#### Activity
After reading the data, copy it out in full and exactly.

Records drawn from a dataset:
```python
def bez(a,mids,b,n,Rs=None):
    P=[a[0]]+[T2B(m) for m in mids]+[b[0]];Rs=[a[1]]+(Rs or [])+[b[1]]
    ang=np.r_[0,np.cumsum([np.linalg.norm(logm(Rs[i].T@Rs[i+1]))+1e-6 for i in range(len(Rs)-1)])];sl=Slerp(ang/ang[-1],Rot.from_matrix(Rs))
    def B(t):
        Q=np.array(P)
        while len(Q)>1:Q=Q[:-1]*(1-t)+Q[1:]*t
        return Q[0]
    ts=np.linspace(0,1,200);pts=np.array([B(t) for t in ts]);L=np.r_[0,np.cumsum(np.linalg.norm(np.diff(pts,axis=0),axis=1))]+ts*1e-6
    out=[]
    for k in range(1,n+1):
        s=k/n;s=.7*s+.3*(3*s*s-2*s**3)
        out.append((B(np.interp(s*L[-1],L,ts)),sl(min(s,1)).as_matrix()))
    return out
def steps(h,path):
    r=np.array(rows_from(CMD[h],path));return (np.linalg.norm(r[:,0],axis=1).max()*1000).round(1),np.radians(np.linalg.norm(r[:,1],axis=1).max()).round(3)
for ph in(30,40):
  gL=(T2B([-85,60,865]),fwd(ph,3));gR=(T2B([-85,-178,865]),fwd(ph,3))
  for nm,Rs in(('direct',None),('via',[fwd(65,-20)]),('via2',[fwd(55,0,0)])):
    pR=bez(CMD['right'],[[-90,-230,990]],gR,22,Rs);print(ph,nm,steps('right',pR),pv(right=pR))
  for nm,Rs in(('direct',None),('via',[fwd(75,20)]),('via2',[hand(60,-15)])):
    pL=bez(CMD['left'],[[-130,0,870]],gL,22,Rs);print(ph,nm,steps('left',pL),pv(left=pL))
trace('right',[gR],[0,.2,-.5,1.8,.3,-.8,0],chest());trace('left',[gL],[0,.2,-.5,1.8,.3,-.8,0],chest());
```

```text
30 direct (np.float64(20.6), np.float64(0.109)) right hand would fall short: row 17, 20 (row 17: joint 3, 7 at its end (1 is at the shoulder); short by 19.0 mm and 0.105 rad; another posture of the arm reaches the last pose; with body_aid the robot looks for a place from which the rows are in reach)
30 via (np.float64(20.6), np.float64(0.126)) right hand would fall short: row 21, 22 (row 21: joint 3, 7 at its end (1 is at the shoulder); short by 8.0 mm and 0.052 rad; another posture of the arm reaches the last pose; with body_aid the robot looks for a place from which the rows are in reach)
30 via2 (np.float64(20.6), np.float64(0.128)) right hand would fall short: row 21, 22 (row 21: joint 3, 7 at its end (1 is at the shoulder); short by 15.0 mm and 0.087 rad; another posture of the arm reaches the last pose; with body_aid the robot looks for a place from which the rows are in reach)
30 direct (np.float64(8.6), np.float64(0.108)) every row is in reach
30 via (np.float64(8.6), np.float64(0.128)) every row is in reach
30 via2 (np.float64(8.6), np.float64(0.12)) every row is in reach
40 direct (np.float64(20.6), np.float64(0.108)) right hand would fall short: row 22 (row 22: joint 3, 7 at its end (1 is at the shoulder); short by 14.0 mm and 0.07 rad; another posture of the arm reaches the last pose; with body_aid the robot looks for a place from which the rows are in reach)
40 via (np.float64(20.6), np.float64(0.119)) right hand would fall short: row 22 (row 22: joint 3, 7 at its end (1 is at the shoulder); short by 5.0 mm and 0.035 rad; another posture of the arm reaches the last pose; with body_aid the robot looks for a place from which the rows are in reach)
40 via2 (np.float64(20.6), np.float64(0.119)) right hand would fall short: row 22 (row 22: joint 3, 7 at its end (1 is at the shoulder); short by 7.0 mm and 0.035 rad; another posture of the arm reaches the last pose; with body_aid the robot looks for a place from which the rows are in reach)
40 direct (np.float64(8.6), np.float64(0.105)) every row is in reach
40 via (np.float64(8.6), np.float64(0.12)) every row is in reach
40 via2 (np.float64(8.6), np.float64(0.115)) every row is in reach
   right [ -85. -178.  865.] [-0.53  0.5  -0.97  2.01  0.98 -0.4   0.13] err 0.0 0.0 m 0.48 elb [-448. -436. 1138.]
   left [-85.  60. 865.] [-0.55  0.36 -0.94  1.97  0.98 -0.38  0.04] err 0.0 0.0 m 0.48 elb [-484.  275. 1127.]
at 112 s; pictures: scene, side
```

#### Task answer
```python
def bez(a,mids,b,n,Rs=None):
    P=[a[0]]+[T2B(m) for m in mids]+[b[0]];Rs=[a[1]]+(Rs or [])+[b[1]]
    ang=np.r_[0,np.cumsum([np.linalg.norm(logm(Rs[i].T@Rs[i+1]))+1e-6 for i in range(len(Rs)-1)])];sl=Slerp(ang/ang[-1],Rot.from_matrix(Rs))
    def B(t):
        Q=np.array(P)
        while len(Q)>1:Q=Q[:-1]*(1-t)+Q[1:]*t
        return Q[0]
    ts=np.linspace(0,1,200);pts=np.array([B(t) for t in ts]);L=np.r_[0,np.cumsum(np.linalg.norm(np.diff(pts,axis=0),axis=1))]+ts*1e-6
    out=[]
    for k in range(1,n+1):
        s=k/n;s=.7*s+.3*(3*s*s-2*s**3)
        out.append((B(np.interp(s*L[-1],L,ts)),sl(min(s,1)).as_matrix()))
    return out
def steps(h,path):
    r=np.array(rows_from(CMD[h],path));return (np.linalg.norm(r[:,0],axis=1).max()*1000).round(1),np.radians(np.linalg.norm(r[:,1],axis=1).max()).round(3)
for ph in(30,40):
  gL=(T2B([-85,60,865]),fwd(ph,3));gR=(T2B([-85,-178,865]),fwd(ph,3))
  for nm,Rs in(('direct',None),('via',[fwd(65,-20)]),('via2',[fwd(55,0,0)])):
    pR=bez(CMD['right'],[[-90,-230,990]],gR,22,Rs);print(ph,nm,steps('right',pR),pv(right=pR))
  for nm,Rs in(('direct',None),('via',[fwd(75,20)]),('via2',[hand(60,-15)])):
    pL=bez(CMD['left'],[[-130,0,870]],gL,22,Rs);print(ph,nm,steps('left',pL),pv(left=pL))
trace('right',[gR],[0,.2,-.5,1.8,.3,-.8,0],chest());trace('left',[gL],[0,.2,-.5,1.8,.3,-.8,0],chest());
```

```text
30 direct (np.float64(20.6), np.float64(0.109)) right hand would fall short: row 17, 20 (row 17: joint 3, 7 at its end (1 is at the shoulder); short by 19.0 mm and 0.105 rad; another posture of the arm reaches the last pose; with body_aid the robot looks for a place from which the rows are in reach)
30 via (np.float64(20.6), np.float64(0.126)) right hand would fall short: row 21, 22 (row 21: joint 3, 7 at its end (1 is at the shoulder); short by 8.0 mm and 0.052 rad; another posture of the arm reaches the last pose; with body_aid the robot looks for a place from which the rows are in reach)
30 via2 (np.float64(20.6), np.float64(0.128)) right hand would fall short: row 21, 22 (row 21: joint 3, 7 at its end (1 is at the shoulder); short by 15.0 mm and 0.087 rad; another posture of the arm reaches the last pose; with body_aid the robot looks for a place from which the rows are in reach)
30 direct (np.float64(8.6), np.float64(0.108)) every row is in reach
30 via (np.float64(8.6), np.float64(0.128)) every row is in reach
30 via2 (np.float64(8.6), np.float64(0.12)) every row is in reach
40 direct (np.float64(20.6), np.float64(0.108)) right hand would fall short: row 22 (row 22: joint 3, 7 at its end (1 is at the shoulder); short by 14.0 mm and 0.07 rad; another posture of the arm reaches the last pose; with body_aid the robot looks for a place from which the rows are in reach)
40 via (np.float64(20.6), np.float64(0.119)) right hand would fall short: row 22 (row 22: joint 3, 7 at its end (1 is at the shoulder); short by 5.0 mm and 0.035 rad; another posture of the arm reaches the last pose; with body_aid the robot looks for a place from which the rows are in reach)
40 via2 (np.float64(20.6), np.float64(0.119)) right hand would fall short: row 22 (row 22: joint 3, 7 at its end (1 is at the shoulder); short by 7.0 mm and 0.035 rad; another posture of the arm reaches the last pose; with body_aid the robot looks for a place from which the rows are in reach)
40 direct (np.float64(8.6), np.float64(0.105)) every row is in reach
40 via (np.float64(8.6), np.float64(0.12)) every row is in reach
40 via2 (np.float64(8.6), np.float64(0.115)) every row is in reach
   right [ -85. -178.  865.] [-0.53  0.5  -0.97  2.01  0.98 -0.4   0.13] err 0.0 0.0 m 0.48 elb [-448. -436. 1138.]
   left [-85.  60. 865.] [-0.55  0.36 -0.94  1.97  0.98 -0.38  0.04] err 0.0 0.0 m 0.48 elb [-484.  275. 1127.]
at 112 s; pictures: scene, side
```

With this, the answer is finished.